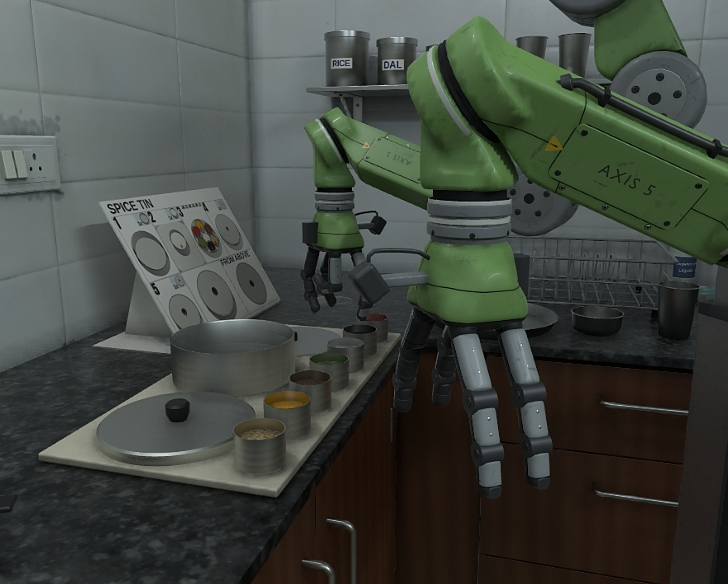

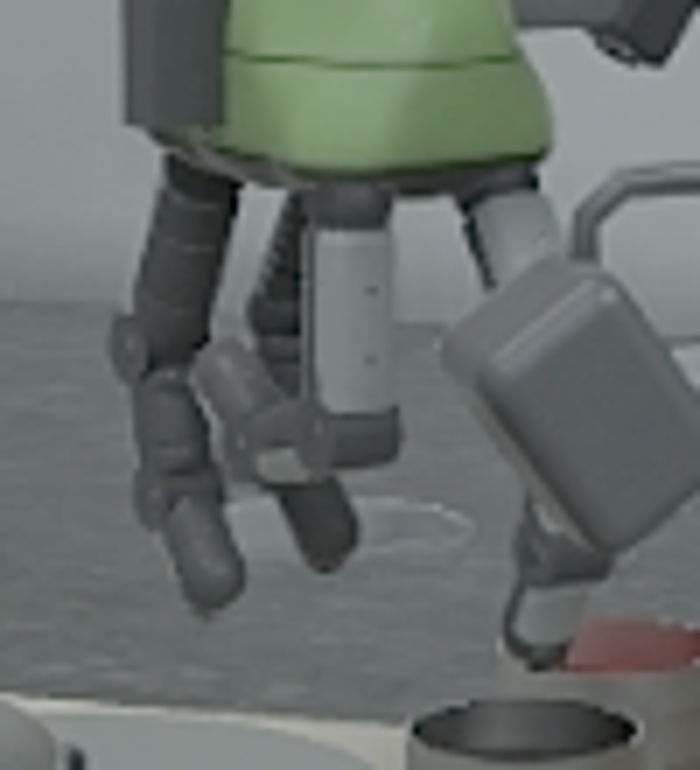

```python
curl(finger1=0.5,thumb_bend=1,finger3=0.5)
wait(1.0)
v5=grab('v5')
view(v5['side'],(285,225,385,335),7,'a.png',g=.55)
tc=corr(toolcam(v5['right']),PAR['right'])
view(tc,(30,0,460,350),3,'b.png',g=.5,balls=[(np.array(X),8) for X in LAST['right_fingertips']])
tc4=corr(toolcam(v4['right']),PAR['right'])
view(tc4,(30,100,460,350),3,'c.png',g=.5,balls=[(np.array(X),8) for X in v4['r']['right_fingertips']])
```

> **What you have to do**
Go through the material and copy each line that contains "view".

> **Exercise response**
view(v5['side'],(285,225,385,335),7,'a.png',g=.55)
view(tc,(30,0,460,350),3,'b.png',g=.5,balls=[(np.array(X),8) for X in LAST['right_fingertips']])
view(tc4,(30,100,460,350),3,'c.png',g=.5,balls=[(np.array(X),8) for X in v4['r']['right_fingertips']])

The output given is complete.